Yes, you read it right.
As much as I'm looking into different financial product, I'm actually too early for any.
However, this shouldn't be a factor, restricting me to venture further into the different tools available in the financial world.
With a regular dose of income for the past couple of months, I will be needing another tool to assist me further in this journey. This time round, with the inception of the SRS account.
|From: SRS Booklet|
While it will only be temporary, I'm sure that if I'm fortunate enough to draw an income over the tax bracket in the future, this account will once again be useful to me.
I'm also pretty certain that those that are aware of the SRS account will be scratching their heads in bewilderment while reading this.
The Supplementary Retirement Scheme (SRS) is a voluntary saving scheme that complements the CPF for our retirement, introduced in 2001 by MOF. There are currently 3 operators for the SRS today - DBS, OCBC and UOB.
For each dollar contributed to the SRS account, this will reduce your income chargable to tax by a dollar. Since 2016, the maximum amount that one will be able to contribute to the SRS account is S$15,300/year.

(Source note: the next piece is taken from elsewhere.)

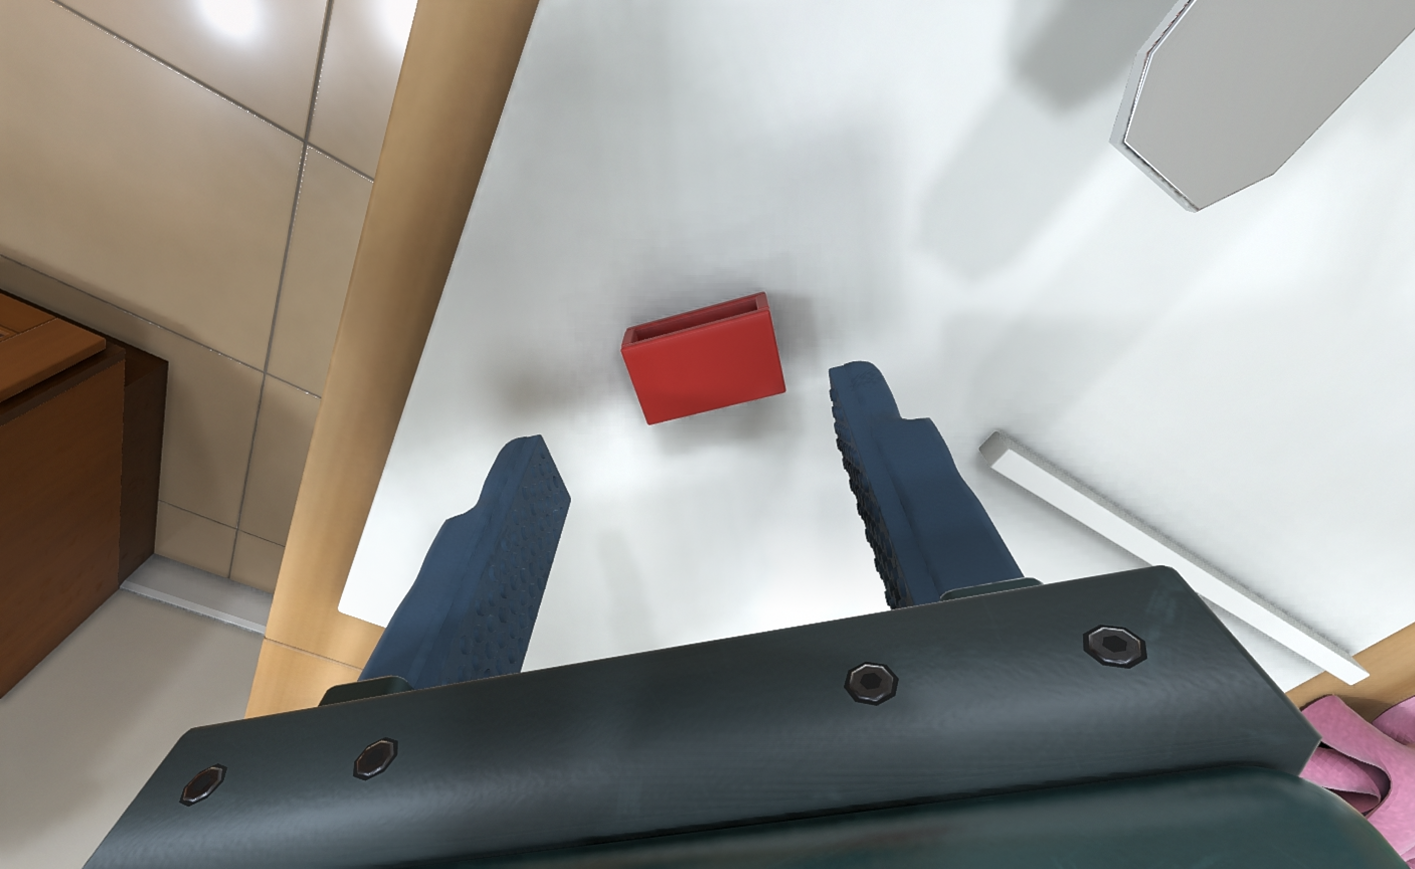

It is a deferred tax incentive as 50% of your accumulated savings in SRS will not be taxed when you make a withdrawal from the account after the statutory retirement prevailing at the time of your first contribution.

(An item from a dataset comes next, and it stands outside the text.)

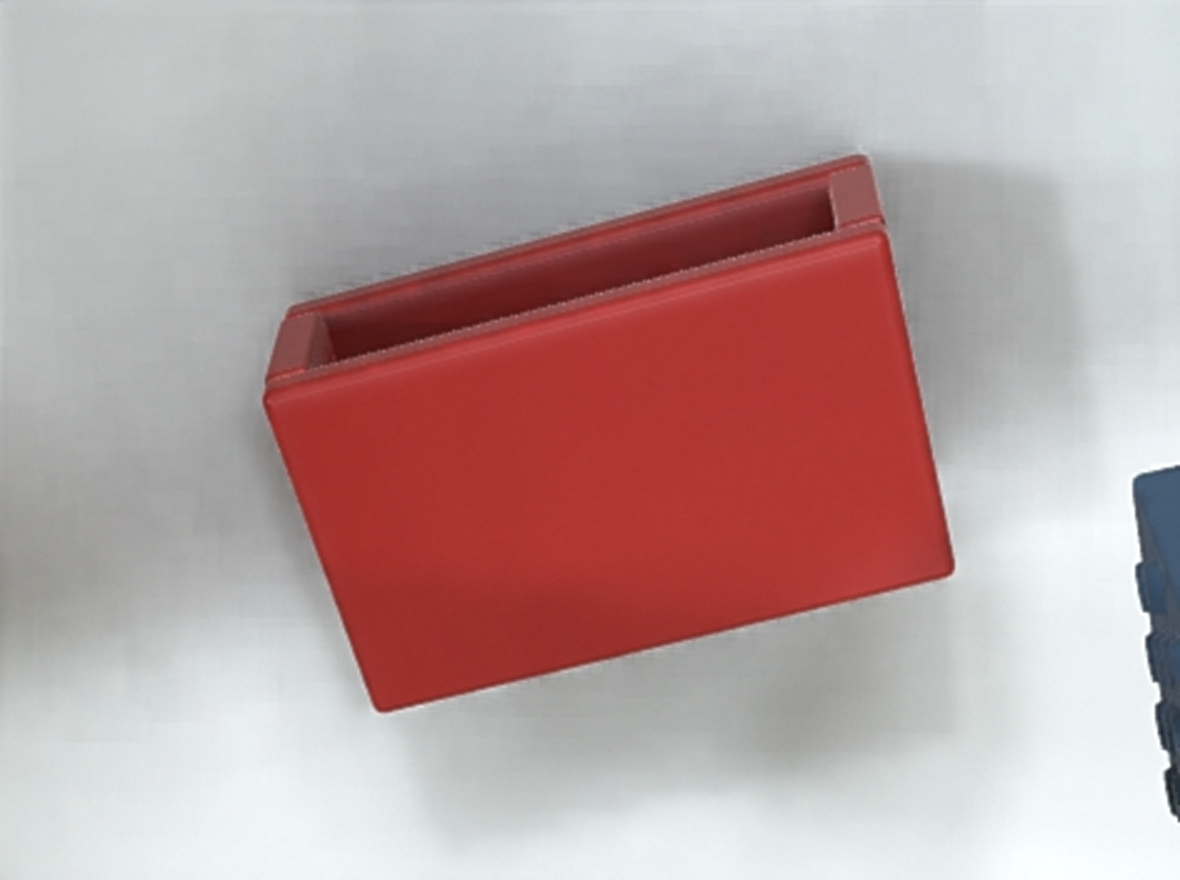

Should you be receiving $3,500/month or $42,000 in annual income, you will be receive an income tax of $690.
However, if you were to contribute $15,300 into the SRS account, your taxable income will then be pushed down to $26,700. With that, your net tax payable will only be $134.
It surely does lock up your $15,300 till you're 62. But you're paying yourself instead of IRAS and you'll be able to withdraw this amount of monies to you after you've reached 62.
Upon reaching 62, you will be able to withdraw your SRS funds over a spread of 10 year. The amount withdrawn will then be taken as your income and 50% of it will be taxed.
However, if we're unemployed at that point of time with a balance of <$200k in our SRS Account. We could technically stretch the withdrawal over 10 years, untaxable as we do not satisfy the minimum income tax bracket.
To simplify it, all regularly employed individual that draws an income over $1,666.67/month in Singapore will be subjected to income tax.
The greater your income, the greater your tax. As much as possible, income tax is an expenses and definietly if there is a mean to reduce this expenses here, the more money we will have in our pockets.
In view of that, the SRS account seem to fit into the bill perfectly as long as we are receiving an income that exceeds the tax bracket.
It always sound better to be paying myself instead of paying IRAS. With SRS, I'm given an option to pay lesser taxes in the future.
Only if the income tax bracket narrows down or if the rate of chargable income increases very significantly in 42 years time, I will definietly be able to play around a little with the holes theoretically.
Maybe I will pound on myself too!?
You may wish to refer to the income tax bracket for reference:
For people like me that is lazy... you might wish to download the income tax calculator for YA2018 here from IRAS.
With the inception of my SRS Account, I've made my first contribution of $1 to this account. Given the statutory retirement age today at 62 year old, this will also mean that regardless if the government decided to push the statutory retirement age further, I will not be enrolled into that situation.
So, even if the retirement age is raised, it will not affect anyone with an SRS account created earlier.
Having that said, this is another factor which I'm looking at when I've created this account.
While there is a possibilities that the retirement age will be pushed down, I guess I'm fine with the numbers today at 62.
|My newly created SRS Account|
Below are the link for the SRS Account by different operator and charges:
- DBS Supplementary Retirement Scheme (Fees: Schedule of Charges)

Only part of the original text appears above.